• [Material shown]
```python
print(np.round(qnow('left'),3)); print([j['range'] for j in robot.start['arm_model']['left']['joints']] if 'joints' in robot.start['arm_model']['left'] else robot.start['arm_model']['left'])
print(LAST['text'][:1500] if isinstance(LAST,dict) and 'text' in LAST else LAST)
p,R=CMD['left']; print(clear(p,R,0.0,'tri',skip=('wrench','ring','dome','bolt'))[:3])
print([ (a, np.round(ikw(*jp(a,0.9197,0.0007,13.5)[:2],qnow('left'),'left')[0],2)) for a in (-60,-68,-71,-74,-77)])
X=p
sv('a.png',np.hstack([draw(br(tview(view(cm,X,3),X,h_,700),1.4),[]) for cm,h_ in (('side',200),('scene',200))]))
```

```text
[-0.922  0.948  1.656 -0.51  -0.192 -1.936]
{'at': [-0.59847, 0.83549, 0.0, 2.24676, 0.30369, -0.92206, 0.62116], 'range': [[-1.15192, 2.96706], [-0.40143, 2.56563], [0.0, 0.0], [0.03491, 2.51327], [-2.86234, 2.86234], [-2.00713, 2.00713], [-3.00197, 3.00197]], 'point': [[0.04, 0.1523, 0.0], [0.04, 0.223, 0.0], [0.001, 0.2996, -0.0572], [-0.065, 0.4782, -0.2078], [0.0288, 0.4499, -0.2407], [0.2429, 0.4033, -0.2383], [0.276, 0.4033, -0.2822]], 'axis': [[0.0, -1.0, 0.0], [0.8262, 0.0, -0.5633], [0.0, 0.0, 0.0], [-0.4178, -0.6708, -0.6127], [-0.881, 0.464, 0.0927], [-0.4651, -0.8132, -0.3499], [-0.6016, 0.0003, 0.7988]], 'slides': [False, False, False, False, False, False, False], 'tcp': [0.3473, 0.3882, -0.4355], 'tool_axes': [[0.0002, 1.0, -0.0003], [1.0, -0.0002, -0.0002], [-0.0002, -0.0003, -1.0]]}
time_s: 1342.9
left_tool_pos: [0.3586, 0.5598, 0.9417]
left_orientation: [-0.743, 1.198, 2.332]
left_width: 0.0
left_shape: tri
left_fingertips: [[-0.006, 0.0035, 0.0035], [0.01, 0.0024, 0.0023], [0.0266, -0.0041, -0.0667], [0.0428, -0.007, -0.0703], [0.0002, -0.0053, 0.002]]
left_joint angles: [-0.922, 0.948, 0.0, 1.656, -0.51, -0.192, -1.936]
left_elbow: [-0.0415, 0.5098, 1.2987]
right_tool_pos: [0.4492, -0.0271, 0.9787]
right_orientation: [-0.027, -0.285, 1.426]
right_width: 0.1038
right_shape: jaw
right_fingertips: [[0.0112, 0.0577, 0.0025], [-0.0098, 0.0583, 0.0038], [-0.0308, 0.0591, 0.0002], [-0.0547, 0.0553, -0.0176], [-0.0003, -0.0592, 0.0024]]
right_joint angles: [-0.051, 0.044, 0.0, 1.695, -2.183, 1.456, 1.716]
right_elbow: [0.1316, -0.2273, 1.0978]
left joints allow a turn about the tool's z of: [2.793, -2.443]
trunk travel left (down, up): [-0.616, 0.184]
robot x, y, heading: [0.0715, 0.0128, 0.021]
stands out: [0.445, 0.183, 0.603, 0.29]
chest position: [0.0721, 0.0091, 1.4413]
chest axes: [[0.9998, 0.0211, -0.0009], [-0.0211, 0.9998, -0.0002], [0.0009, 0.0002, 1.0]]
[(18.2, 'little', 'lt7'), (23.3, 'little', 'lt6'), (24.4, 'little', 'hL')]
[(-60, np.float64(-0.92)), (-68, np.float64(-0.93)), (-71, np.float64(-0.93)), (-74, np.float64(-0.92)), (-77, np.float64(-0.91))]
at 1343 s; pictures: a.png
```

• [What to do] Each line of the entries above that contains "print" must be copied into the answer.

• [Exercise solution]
print(np.round(qnow('left'),3)); print([j['range'] for j in robot.start['arm_model']['left']['joints']] if 'joints' in robot.start['arm_model']['left'] else robot.start['arm_model']['left'])
print(LAST['text'][:1500] if isinstance(LAST,dict) and 'text' in LAST else LAST)
p,R=CMD['left']; print(clear(p,R,0.0,'tri',skip=('wrench','ring','dome','bolt'))[:3])
print([ (a, np.round(ikw(*jp(a,0.9197,0.0007,13.5)[:2],qnow('left'),'left')[0],2)) for a in (-60,-68,-71,-74,-77)])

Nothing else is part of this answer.